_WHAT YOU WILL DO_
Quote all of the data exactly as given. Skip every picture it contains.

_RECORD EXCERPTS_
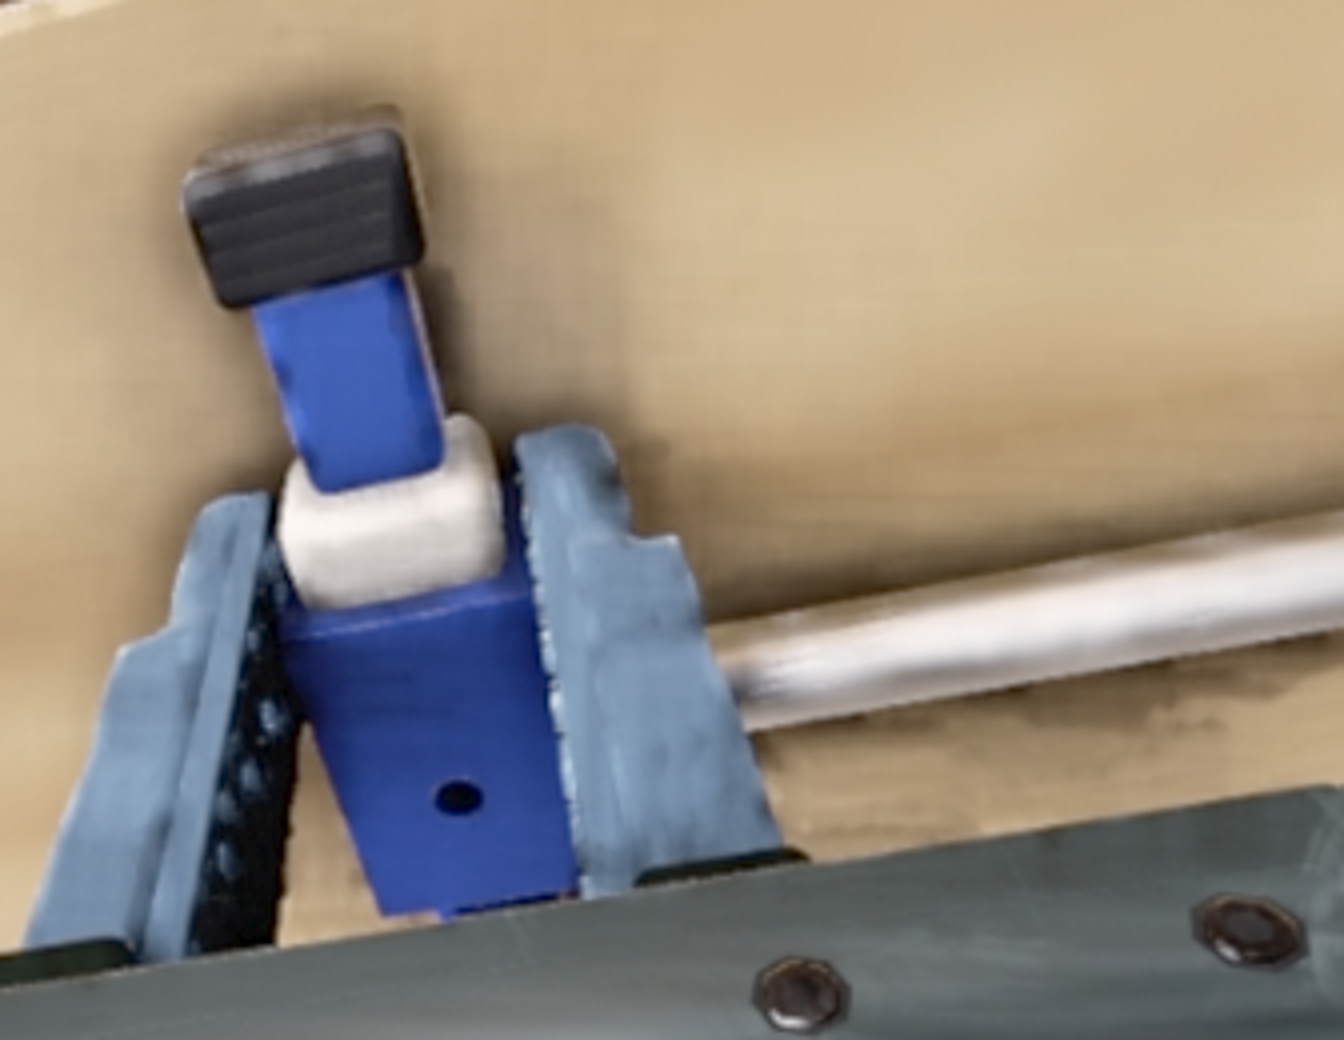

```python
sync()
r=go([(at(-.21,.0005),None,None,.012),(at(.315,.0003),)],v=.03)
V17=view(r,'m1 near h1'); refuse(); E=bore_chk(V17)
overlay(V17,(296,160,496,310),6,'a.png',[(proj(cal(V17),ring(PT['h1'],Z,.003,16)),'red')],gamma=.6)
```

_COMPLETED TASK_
```python
sync()
r=go([(at(-.21,.0005),None,None,.012),(at(.315,.0003),)],v=.03)
V17=view(r,'m1 near h1'); refuse(); E=bore_chk(V17)
overlay(V17,(296,160,496,310),6,'a.png',[(proj(cal(V17),ring(PT['h1'],Z,.003,16)),'red')],gamma=.6)
```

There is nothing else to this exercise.